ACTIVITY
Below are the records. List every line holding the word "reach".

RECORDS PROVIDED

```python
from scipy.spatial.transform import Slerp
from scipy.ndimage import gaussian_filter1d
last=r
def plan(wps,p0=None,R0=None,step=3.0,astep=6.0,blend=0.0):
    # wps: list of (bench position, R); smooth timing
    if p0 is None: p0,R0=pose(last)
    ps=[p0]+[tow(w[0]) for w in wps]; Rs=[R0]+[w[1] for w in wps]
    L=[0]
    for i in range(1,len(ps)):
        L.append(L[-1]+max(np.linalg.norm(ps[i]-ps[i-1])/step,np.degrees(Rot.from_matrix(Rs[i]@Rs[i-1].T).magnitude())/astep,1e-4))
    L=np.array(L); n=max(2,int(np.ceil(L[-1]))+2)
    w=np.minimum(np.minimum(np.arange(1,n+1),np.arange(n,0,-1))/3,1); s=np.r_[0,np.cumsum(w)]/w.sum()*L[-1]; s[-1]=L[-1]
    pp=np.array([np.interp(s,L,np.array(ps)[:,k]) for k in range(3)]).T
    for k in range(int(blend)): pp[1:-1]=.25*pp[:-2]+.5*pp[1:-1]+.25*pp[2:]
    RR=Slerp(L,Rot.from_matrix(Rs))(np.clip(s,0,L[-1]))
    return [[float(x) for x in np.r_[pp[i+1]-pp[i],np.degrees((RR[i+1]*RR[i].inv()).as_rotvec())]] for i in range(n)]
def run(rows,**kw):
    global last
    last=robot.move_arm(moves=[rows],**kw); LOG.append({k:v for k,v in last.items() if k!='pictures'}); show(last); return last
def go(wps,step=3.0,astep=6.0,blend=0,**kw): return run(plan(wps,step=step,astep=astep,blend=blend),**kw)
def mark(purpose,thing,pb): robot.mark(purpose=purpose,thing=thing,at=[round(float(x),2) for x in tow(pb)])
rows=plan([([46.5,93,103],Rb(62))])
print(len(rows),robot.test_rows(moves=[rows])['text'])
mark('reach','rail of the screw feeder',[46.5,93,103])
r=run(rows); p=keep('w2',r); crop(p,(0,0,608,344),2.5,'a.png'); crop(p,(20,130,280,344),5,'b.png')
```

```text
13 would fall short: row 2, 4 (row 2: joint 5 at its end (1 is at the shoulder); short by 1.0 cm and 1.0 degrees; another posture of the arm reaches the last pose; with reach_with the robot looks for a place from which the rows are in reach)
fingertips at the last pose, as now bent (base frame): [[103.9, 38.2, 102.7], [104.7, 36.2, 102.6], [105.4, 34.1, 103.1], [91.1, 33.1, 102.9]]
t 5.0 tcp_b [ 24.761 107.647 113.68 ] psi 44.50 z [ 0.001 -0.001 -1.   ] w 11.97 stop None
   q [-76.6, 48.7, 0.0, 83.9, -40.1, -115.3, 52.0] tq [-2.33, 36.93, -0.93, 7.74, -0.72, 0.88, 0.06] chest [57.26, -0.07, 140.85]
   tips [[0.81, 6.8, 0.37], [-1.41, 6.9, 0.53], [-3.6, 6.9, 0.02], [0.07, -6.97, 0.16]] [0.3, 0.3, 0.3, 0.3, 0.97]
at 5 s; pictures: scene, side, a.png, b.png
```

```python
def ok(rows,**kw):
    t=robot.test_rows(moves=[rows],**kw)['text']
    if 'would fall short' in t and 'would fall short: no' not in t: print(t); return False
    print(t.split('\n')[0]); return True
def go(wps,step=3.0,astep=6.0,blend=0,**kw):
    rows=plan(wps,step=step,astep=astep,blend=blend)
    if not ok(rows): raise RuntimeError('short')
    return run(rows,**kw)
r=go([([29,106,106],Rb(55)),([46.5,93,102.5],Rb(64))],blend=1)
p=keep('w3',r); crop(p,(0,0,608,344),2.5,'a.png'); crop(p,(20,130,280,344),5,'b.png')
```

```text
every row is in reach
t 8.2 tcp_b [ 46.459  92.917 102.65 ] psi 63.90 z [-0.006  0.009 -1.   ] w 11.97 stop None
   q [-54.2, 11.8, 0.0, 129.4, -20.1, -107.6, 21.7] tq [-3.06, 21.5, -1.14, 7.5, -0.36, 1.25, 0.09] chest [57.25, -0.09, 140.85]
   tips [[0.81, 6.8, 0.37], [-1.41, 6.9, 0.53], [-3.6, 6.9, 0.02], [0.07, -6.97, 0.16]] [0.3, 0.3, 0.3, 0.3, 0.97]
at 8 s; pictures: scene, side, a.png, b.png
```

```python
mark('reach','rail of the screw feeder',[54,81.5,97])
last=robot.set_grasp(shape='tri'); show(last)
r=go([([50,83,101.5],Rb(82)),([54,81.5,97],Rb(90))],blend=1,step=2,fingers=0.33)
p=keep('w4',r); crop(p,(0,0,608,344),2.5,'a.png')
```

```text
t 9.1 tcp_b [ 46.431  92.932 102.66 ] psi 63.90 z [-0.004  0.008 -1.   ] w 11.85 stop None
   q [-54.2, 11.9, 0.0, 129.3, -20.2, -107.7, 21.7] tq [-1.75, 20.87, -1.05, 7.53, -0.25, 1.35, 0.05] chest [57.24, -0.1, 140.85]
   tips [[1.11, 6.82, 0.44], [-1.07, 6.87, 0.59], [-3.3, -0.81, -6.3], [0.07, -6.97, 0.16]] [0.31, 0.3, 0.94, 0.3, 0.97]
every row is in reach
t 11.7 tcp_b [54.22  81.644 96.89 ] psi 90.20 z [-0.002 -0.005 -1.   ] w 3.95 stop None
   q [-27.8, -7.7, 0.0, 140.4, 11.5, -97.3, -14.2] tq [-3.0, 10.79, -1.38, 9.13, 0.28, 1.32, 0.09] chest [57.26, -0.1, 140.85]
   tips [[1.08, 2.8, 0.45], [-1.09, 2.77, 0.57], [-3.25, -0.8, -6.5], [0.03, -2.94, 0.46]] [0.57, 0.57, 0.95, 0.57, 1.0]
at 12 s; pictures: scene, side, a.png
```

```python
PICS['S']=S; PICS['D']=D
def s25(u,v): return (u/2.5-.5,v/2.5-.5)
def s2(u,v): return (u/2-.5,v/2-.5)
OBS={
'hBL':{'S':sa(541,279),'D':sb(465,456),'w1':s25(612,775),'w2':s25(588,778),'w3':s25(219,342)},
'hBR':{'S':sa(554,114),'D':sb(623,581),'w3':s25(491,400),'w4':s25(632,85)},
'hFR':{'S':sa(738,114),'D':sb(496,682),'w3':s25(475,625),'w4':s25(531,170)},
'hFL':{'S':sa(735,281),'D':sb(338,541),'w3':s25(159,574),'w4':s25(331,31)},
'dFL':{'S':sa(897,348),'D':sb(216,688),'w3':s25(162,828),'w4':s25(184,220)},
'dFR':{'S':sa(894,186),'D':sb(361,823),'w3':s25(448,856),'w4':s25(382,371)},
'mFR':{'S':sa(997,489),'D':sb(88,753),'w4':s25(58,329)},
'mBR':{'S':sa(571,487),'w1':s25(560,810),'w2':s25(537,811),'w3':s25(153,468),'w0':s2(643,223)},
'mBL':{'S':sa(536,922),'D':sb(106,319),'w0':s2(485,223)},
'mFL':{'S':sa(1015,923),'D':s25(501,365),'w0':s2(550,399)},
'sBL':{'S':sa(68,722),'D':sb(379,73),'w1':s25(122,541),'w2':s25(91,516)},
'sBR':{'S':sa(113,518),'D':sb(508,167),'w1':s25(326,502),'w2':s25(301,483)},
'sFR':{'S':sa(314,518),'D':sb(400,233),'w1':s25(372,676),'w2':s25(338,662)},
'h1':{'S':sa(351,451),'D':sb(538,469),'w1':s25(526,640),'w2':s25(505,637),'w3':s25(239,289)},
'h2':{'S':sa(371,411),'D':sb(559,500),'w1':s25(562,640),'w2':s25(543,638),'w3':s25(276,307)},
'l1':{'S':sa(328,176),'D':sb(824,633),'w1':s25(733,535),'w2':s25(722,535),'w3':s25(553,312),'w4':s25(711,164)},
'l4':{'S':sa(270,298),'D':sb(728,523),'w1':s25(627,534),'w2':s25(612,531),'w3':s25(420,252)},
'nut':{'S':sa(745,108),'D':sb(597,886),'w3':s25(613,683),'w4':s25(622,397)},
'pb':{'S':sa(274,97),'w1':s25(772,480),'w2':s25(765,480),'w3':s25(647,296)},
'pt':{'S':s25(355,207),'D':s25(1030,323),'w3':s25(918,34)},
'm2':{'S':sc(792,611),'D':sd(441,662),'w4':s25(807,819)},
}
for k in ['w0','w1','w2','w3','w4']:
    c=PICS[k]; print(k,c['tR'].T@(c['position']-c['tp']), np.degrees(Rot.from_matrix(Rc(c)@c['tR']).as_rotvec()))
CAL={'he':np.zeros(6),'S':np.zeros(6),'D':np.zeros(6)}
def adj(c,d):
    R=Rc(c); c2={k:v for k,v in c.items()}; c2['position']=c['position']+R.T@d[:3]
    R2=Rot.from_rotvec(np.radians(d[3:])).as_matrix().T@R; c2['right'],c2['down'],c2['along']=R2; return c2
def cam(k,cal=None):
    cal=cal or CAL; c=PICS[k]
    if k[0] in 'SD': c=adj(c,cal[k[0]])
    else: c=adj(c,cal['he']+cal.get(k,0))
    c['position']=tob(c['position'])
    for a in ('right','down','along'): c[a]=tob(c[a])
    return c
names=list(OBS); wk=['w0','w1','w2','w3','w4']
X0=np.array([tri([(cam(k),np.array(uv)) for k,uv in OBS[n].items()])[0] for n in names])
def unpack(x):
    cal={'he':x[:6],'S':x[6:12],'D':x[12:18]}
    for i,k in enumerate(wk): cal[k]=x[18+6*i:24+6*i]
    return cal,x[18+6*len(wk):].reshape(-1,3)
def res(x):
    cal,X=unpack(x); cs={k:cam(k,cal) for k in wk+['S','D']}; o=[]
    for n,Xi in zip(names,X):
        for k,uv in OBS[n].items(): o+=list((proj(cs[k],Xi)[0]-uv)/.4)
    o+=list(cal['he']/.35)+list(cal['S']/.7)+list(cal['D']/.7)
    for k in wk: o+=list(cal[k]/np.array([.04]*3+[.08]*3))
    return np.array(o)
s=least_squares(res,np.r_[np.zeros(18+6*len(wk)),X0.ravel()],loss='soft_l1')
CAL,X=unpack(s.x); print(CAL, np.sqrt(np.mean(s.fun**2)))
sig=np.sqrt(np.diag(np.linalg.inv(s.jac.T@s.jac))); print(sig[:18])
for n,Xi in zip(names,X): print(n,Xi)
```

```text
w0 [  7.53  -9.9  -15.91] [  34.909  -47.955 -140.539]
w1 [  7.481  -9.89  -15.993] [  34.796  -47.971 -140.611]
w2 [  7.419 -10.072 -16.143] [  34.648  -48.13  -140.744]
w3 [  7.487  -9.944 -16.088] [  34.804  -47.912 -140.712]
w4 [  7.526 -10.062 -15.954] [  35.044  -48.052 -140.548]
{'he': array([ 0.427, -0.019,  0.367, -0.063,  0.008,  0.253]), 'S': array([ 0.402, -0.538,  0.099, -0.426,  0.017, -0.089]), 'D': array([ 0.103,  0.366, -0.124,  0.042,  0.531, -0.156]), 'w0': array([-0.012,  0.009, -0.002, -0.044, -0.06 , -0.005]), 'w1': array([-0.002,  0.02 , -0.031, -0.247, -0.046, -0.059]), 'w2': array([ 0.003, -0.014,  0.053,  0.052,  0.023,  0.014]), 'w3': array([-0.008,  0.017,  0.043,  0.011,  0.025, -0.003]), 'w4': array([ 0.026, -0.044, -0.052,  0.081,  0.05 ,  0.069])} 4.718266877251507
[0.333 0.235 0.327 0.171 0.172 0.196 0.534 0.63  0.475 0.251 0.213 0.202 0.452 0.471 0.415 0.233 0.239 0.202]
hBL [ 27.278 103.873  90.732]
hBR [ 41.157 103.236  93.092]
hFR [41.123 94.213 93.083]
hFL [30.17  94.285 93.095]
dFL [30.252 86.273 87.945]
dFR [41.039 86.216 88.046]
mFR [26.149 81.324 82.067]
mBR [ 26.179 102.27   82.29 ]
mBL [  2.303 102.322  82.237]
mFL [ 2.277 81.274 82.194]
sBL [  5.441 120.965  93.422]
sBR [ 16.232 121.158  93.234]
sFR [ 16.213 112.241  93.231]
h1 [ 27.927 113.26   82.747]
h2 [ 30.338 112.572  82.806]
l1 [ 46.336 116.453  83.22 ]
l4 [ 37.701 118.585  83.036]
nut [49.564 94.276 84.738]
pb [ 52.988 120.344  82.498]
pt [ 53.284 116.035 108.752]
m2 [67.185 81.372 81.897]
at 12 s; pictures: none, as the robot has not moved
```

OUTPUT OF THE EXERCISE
mark('reach','rail of the screw feeder',[46.5,93,103])
13 would fall short: row 2, 4 (row 2: joint 5 at its end (1 is at the shoulder); short by 1.0 cm and 1.0 degrees; another posture of the arm reaches the last pose; with reach_with the robot looks for a place from which the rows are in reach)
every row is in reach
mark('reach','rail of the screw feeder',[54,81.5,97])
every row is in reach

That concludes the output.